The second thing that’s going to make it hard for you to determine whether this batik is fake or not is that batik traditionally is quite expensive if it’s real. So either, you’re getting scammed out of hordes of money or you’re buying a genuine batik – the line dividing the two is rather fine.

Effectively everyone I have met who has gone in search of a batik has been scammed, so be wary that this is a minefield – much like buying jewellery in India or real llama jerseys in Peru.

You can haggle, and should haggle – though keep in mind the conversion rate to your home country. Know the difference thousands of rupiah is going to make for you. I paid about $50 NZD for mine.

I bought my batik near Jalan Malioboro, but I had an Indonesian friend helping me.

I’m still not sure if it’s fake or not, though.

Eat

I don’t know if it’s because my memory is shot or the places I went just didn’t have names, but I cannot remember any restaurants for the life of me. Regardless, you must try Gudeg – which is basically a sloppy curry of jackfruit, chicken and egg served with a steaming bowl of rice. While it looks largely unappealing – basically a gloopy slop in one of a various shades of brown – it’s a regional favourite, and plenty of roadside stalls and restaurants serve up a good one.

Getting there

Take a train; forget the bus, forget driving, forget what you knew about public transport. In Indonesia, 30 kilometres will take you over an hour.

The train system here is actually surprisingly good. It will take you about eight or nine hours, so the overnight one is a good option for getting down there and maximising your time. However, the trip down through the Indonesian mainland is actually a famously picturesque one, so if you can wrangle an hour or two of daylight on your way back, by all means take it.
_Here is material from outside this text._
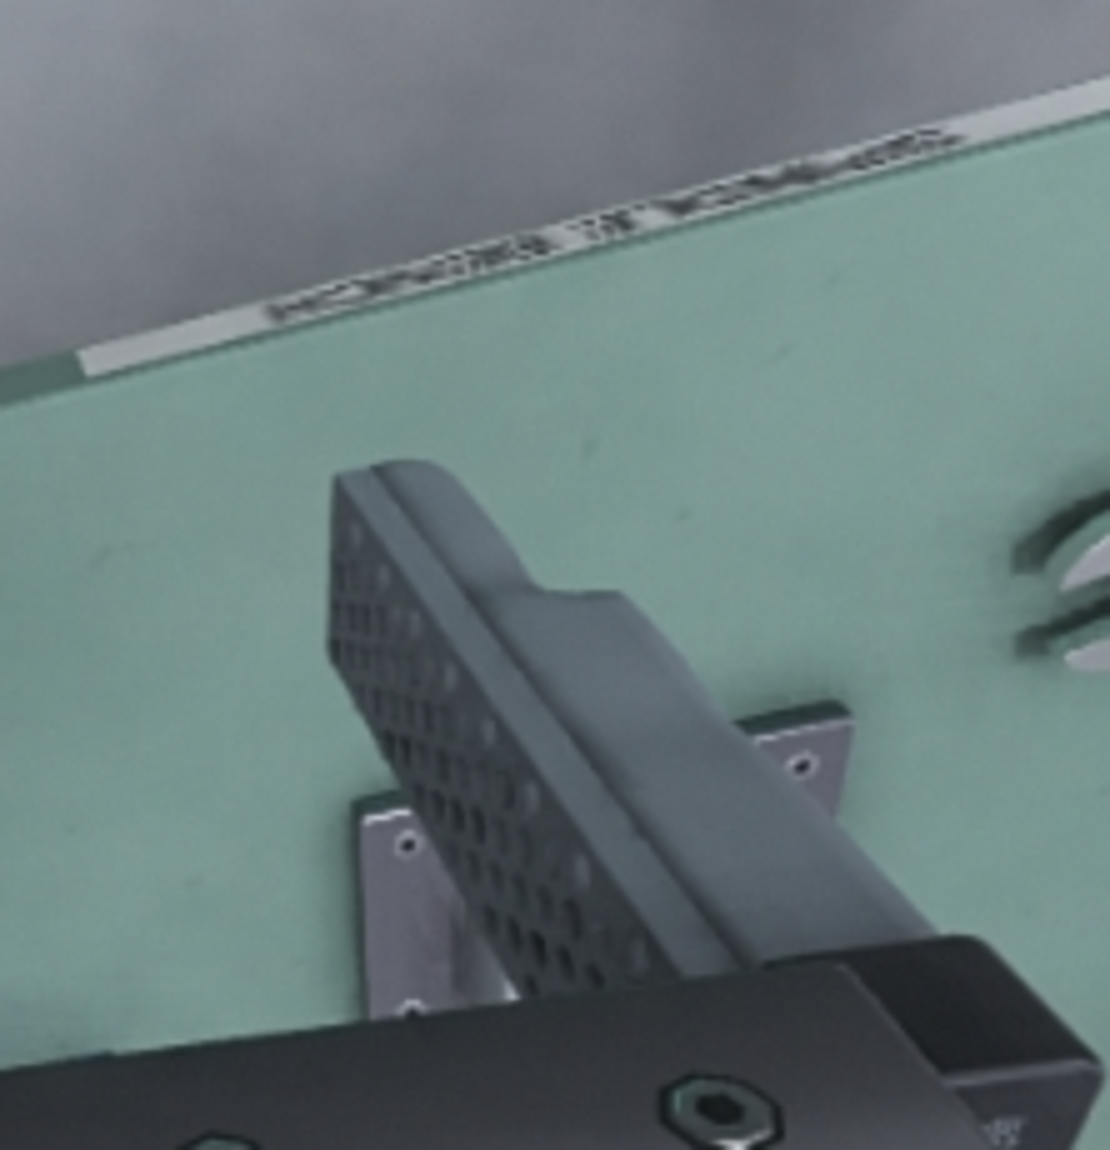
The trip through the rice paddies and fields, the surrounding volcanoes and the greenery will give you something to hold on to while you’re navigating the congested, polluted streets of Jakarta again.

Beware

Of Indonesian ‘tour guides’. As a single white female travelling to Yogyakarta, I was well aware I might attract some opportunists wanting to make a quick buck, or play on my naivety.

However, when I met a young Indonesian dude while I was at a roadside stall one night having dinner, I genuinely thought this was a chance encounter with a friendly local. Over a smoothie, my new pal offered to take me off to Borobudur on his motorbike the next day. I offered to give him some money but he largely waved me away, saying he “likes showing off his home”.
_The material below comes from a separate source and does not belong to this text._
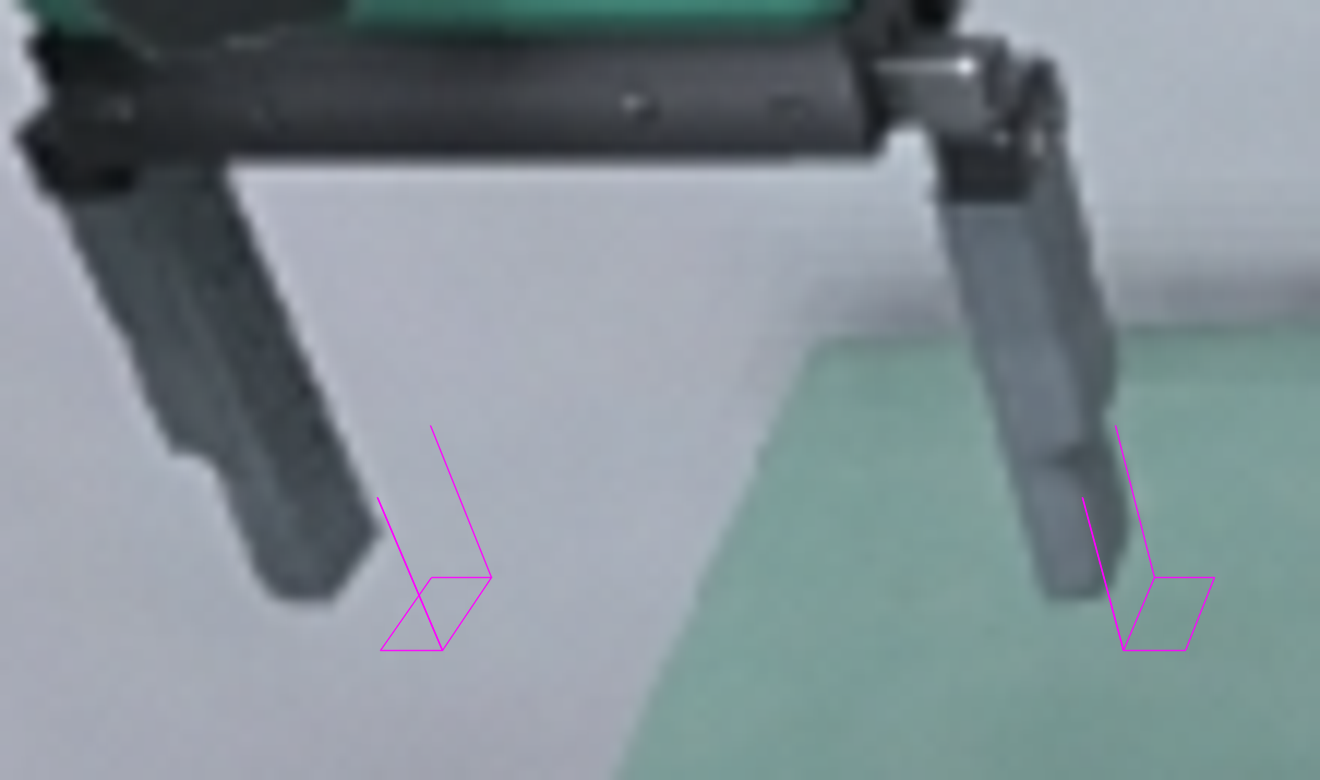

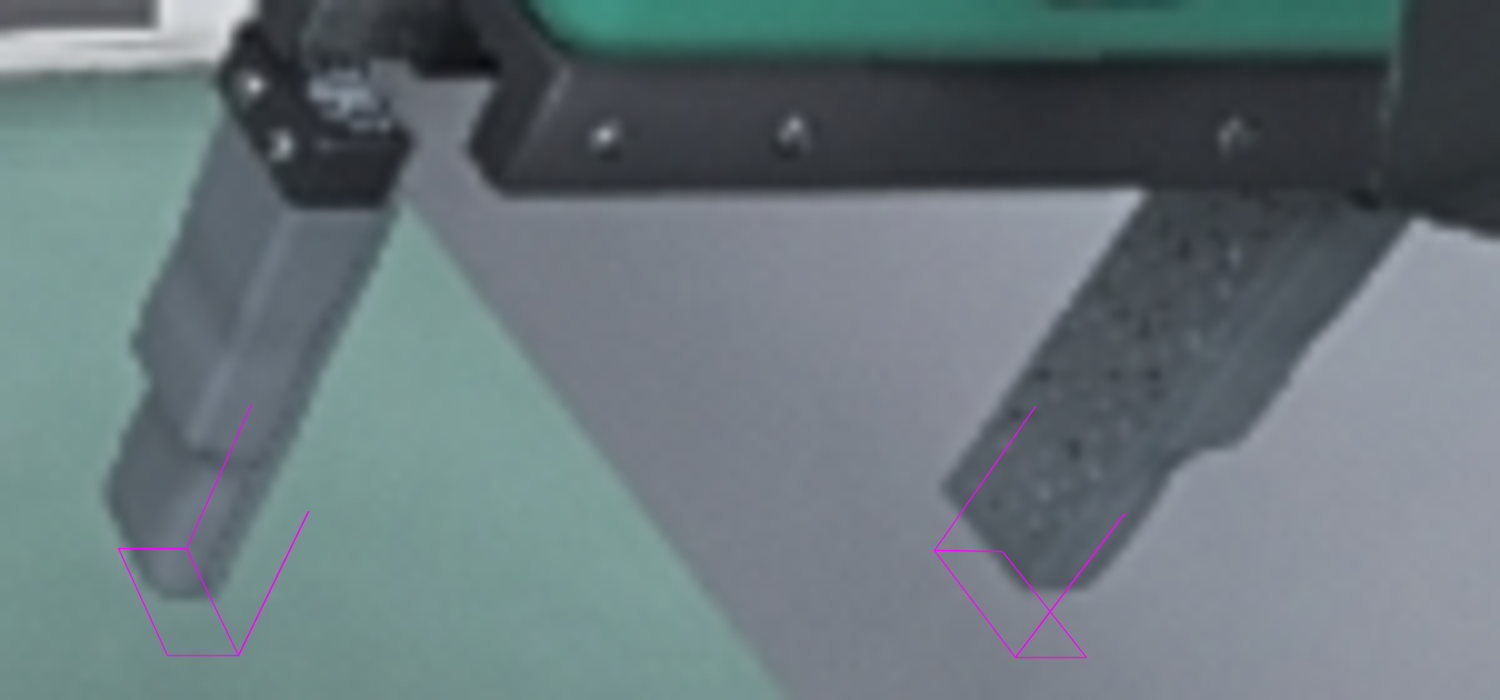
The next day I was on the back of his motorbike, heading off into the countryside. Borobudur is about one hour’s drive away – so just about enough time to be Taken. I was relatively stupid at this stage in my life.

Lo and behold though, we did arrive to Borobudur, intact and without any trace of awkwardness. Sure, the next hour or so he followed me around and made me pose in various weird positions multiple times, but I wasn’t quite at the point of feeling uncomfortable.

Then we went to Mt Merapi and the guy tried to kiss me on the side of a volcano. After that part I demanded we head back to Yogya. I thrust some money into his hand once we were back and never saw him again.

I guess the red flags probably should have been raised when he showed up to my roadside stall that first night with another white girl on the back of his motorbike. Here I was thinking he just had a lot of friends.